The Press arbitration panel will sit on the fence between both camps, but only because we are delighted to throw fuel on the fire of debate by running a competition to win albums from both sides of the punk pond.

The Definitive Story Of CBGB is released on Monday on the eve of the New York club's October move from the Bowery.

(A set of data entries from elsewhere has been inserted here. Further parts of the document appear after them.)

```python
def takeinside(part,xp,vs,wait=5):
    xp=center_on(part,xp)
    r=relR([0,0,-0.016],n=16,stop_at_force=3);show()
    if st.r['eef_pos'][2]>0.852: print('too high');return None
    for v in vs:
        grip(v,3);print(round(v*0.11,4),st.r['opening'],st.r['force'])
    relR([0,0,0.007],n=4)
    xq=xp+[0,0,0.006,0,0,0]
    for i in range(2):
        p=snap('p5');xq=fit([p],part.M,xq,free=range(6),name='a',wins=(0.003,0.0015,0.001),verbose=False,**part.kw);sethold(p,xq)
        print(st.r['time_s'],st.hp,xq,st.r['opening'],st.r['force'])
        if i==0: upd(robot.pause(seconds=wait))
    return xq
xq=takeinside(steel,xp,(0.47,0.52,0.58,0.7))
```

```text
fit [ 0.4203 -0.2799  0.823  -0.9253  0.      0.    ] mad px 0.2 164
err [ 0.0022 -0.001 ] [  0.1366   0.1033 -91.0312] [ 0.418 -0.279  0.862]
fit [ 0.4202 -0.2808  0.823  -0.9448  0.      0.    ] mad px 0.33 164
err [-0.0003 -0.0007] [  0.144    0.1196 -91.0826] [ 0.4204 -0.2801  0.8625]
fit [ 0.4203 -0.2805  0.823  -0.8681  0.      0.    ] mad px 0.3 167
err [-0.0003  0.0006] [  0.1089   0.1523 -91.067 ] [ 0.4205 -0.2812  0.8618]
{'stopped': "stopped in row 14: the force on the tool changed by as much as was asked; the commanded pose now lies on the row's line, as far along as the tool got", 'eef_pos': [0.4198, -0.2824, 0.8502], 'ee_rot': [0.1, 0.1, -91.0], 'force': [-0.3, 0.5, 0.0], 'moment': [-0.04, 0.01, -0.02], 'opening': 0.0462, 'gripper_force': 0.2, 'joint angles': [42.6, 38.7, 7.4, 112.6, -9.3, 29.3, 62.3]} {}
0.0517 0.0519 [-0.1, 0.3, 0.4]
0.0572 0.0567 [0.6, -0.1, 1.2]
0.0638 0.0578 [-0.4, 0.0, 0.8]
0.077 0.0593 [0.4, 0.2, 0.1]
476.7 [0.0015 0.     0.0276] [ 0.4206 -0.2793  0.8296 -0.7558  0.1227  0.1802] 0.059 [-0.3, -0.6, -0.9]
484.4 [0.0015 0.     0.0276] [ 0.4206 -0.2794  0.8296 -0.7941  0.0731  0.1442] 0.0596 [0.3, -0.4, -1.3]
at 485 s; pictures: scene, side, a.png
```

This has prompted the double CD retrospective endorsed by the club's owner and founder, Hilly Kristal, who oversaw the rise of The Ramones, Blondie, Television and Patti Smith - all featured here - in his run-down bar in the mid-seventies.

New York Dolls, Johnny Thunders, Pere Ubu, The B-52's and Suicide jostle for attention on this compilation with the lesser known Dead Boys, Tuff Darts and Bush Tetras, while Crystal's delightfully mad closing musical contribution, Mud, is the one and only indication of his original plan to showcase country, bluegrass and blues -hence CBGB - at the club.

We should be glad Television's manager set him on the road to punk Damascus. The Ramones, Blondie and Patti Smith all made the leap to the British charts but the headlines, police busts and radio bans went to Malcolm McLaren's splenetic London urchins the Sex Pistols.

Spunk, the legendary bootleg album first released in 1977, is now reactivated to mark the 30th anniversary of the Rotten, Jones, Matlock and Cook's very first demos in 1976 when Anarchy In The UK was known as Nookie and Pretty Vacant as Lots Of Fun and Sid Vicious was yet to hijack the party. It comes in its original format, spoken word audio clips and all, newly spruced up with Denmark Street demos of Anarchy and Vacant.